Here''s my funny story:
I work in a pharmacy and this lady came up to the counter to ask about pregnancy tests. She says, "This one will tell me if I''m pregnant 5 days before I miss my period, and this one says only after I miss my period. What if I get my period?"
I had to tell her with a straight face that if she got her period, it meant she wasn''t pregnant and didn''t need to take the test...


Any other good stories out there?
 
Long, long ago in a galaxy not so far away, I worked for Blockbuster.
My manager said he was going to show me how to check in shipments. I went over to this big box, took the blade to open it and OUT JUMPED MY CO-WORKER!!! I screamed liked a, well, a girl and there were customers in the store and I was sooo embarrassed!
I can laugh about it now, but at the time I was so pissed.
 
Oh boyyyy...don''t even get me started on this! I work as a toxicologist providing info on drug safety in pregnancy, so I get asked a LOT of funny questions.

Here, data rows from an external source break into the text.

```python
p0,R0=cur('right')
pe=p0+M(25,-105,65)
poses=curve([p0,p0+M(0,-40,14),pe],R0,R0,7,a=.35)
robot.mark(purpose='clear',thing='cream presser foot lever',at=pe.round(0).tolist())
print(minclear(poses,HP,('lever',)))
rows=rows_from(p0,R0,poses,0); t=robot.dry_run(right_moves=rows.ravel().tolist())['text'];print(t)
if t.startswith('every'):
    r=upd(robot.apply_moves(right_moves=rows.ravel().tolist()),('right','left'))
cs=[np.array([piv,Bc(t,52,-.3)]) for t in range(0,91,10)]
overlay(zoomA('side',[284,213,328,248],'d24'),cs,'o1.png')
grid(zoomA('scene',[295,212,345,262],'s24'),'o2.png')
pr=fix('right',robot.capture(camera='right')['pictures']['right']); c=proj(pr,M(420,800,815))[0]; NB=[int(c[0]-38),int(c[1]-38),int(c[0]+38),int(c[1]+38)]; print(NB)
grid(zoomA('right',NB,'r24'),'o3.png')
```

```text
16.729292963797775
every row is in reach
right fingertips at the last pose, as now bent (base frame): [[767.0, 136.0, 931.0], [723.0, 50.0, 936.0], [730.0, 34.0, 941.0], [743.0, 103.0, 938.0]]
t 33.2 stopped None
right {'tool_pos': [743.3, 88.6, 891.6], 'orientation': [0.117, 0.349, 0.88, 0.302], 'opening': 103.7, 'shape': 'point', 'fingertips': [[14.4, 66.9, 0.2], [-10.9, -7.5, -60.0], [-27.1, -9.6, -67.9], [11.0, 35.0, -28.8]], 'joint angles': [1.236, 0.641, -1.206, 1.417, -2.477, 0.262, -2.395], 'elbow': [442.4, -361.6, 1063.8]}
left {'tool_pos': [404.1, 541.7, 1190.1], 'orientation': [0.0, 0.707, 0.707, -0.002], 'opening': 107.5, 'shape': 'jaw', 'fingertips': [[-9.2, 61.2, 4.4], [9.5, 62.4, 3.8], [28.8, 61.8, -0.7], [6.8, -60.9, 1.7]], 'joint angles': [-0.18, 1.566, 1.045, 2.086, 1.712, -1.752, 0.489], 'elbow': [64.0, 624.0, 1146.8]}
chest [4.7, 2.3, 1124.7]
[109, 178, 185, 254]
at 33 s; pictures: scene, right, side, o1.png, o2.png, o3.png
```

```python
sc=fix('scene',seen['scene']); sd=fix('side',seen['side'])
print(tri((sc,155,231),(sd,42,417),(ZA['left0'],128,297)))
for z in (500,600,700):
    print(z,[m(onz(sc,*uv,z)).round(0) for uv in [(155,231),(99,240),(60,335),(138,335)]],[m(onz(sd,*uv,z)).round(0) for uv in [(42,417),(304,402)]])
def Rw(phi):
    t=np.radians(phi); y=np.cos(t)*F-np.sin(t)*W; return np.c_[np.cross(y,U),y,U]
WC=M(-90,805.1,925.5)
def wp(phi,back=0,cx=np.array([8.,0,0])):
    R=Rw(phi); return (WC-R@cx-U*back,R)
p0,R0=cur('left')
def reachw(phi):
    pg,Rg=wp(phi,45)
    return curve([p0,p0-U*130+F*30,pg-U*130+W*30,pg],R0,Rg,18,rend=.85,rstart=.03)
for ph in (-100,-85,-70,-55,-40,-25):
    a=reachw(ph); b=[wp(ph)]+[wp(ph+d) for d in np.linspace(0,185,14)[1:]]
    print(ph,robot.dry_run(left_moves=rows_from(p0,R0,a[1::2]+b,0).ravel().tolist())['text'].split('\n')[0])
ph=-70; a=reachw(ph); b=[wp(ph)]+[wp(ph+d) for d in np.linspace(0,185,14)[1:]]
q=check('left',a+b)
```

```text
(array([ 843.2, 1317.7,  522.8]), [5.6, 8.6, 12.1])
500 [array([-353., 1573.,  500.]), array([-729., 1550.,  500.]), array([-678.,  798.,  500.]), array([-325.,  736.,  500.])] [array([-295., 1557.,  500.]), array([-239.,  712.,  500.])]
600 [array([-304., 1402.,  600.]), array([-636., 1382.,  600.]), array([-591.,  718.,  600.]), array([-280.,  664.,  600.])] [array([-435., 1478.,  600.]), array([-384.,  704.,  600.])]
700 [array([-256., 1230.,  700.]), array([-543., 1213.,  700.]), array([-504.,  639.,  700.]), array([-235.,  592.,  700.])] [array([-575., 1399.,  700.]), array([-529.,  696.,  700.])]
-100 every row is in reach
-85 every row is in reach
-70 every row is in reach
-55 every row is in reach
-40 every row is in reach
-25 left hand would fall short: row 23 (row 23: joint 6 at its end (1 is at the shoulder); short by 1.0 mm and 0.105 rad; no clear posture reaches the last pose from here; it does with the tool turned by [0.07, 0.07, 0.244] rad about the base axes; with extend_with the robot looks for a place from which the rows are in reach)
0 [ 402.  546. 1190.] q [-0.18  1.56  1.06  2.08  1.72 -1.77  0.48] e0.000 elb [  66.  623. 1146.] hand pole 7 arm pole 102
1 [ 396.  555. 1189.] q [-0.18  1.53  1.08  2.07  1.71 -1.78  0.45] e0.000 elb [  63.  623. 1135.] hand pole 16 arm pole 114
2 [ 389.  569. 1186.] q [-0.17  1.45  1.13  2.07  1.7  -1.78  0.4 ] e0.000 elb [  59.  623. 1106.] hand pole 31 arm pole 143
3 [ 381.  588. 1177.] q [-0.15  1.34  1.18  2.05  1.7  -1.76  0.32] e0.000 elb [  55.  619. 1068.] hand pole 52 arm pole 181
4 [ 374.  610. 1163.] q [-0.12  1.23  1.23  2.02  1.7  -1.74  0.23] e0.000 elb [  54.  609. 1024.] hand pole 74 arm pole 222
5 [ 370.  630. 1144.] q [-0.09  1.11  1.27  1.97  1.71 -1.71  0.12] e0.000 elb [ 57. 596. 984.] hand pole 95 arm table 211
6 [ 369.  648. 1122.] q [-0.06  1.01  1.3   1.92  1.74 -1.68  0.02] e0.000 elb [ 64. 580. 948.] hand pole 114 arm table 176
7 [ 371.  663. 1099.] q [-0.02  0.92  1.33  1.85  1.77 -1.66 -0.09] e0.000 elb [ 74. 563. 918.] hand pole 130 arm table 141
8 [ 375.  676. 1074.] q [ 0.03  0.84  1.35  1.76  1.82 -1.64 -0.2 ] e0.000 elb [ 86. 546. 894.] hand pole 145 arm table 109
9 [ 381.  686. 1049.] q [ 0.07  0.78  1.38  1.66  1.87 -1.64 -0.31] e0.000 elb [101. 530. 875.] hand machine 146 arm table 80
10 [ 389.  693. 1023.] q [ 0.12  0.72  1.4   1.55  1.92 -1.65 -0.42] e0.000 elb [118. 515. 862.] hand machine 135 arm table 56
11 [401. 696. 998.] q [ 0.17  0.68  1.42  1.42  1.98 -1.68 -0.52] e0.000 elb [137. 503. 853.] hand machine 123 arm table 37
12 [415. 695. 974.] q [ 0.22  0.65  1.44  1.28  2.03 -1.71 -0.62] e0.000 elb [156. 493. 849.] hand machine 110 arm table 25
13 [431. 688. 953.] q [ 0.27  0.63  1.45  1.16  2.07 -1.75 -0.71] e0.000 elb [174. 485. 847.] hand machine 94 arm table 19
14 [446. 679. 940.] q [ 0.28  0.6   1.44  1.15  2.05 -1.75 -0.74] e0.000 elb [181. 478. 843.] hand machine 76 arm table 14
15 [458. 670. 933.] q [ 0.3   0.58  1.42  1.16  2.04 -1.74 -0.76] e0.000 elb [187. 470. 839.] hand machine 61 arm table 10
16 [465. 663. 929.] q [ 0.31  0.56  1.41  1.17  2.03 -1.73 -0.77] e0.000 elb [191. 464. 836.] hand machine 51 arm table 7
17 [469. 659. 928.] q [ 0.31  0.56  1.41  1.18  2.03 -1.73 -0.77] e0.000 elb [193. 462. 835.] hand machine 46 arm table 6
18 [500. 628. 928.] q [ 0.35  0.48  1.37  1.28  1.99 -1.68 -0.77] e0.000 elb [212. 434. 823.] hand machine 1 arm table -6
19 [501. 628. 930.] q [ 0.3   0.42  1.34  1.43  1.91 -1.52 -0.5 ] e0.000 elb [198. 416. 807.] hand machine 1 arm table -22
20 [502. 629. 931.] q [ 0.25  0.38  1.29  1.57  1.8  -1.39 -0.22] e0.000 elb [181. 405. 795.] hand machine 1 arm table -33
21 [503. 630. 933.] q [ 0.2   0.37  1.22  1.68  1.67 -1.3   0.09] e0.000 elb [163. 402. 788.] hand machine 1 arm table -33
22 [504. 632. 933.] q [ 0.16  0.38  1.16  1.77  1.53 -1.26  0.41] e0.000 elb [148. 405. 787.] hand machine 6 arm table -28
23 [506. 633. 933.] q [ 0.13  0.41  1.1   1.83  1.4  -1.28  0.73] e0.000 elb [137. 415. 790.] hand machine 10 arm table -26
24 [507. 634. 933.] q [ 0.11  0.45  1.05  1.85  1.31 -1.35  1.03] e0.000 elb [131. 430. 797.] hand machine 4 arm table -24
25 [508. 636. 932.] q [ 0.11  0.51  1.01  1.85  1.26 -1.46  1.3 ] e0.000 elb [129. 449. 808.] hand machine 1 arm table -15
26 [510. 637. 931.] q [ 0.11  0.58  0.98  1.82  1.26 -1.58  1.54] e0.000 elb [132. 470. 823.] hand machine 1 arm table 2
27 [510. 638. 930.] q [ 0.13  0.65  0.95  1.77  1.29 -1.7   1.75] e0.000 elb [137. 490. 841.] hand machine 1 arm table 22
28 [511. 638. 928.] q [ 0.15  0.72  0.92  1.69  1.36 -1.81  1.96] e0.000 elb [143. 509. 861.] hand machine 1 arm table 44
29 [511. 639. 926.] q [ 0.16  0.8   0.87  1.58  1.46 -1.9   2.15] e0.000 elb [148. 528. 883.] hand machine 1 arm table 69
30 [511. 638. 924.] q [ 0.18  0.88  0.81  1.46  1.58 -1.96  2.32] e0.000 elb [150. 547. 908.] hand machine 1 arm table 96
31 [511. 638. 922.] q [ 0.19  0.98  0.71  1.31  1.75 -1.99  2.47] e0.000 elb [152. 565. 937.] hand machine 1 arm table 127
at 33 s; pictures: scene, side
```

Some that stand out:

- Is it safe for my baby (when pregnant) to dry my pubic hair with a hair dryer??
- Is it safe for me to drink water when I''m pregnant (no, not tap water...ANY water!)
- Can I use a vibrator when I''m pregnant?

I have NO idea how I manage to keep a straight face!
 
This didn''t happen to me, but I read the story. Forgive me if it''s too TMI.

A twenty-something weeker showed up, with the very concerned father-of-the-baby, complaining of vaginal bleeding and passing clots. This, never being a good scenario, demanded immediate attention. They put her on the fetal monitor and are able to get a good tracing of the baby, who appears to be quite well. Next come the questions.

"When did the bleeding start?"

"About a couple hours ago."

"Did you wear a pad in?"

"Yes but there was nothing on it."

"Were you having bleeding that''s heavy like a period?"
(At this point her doctor has wandered into the room and is standing patiently by the bed.)

"Not really, mostly just some spotting and clots."

When was the last time you had sex?

"Valentine''s Day."

Since this was nearly a week prior, they quickly rule it out as the immediate cause of her bleeding. The doc has now poked and prodded his way around assessing her belly and is asking for a sterile glove.

He goes to examine her and starts pulling out large clots. But wait. Are they clots?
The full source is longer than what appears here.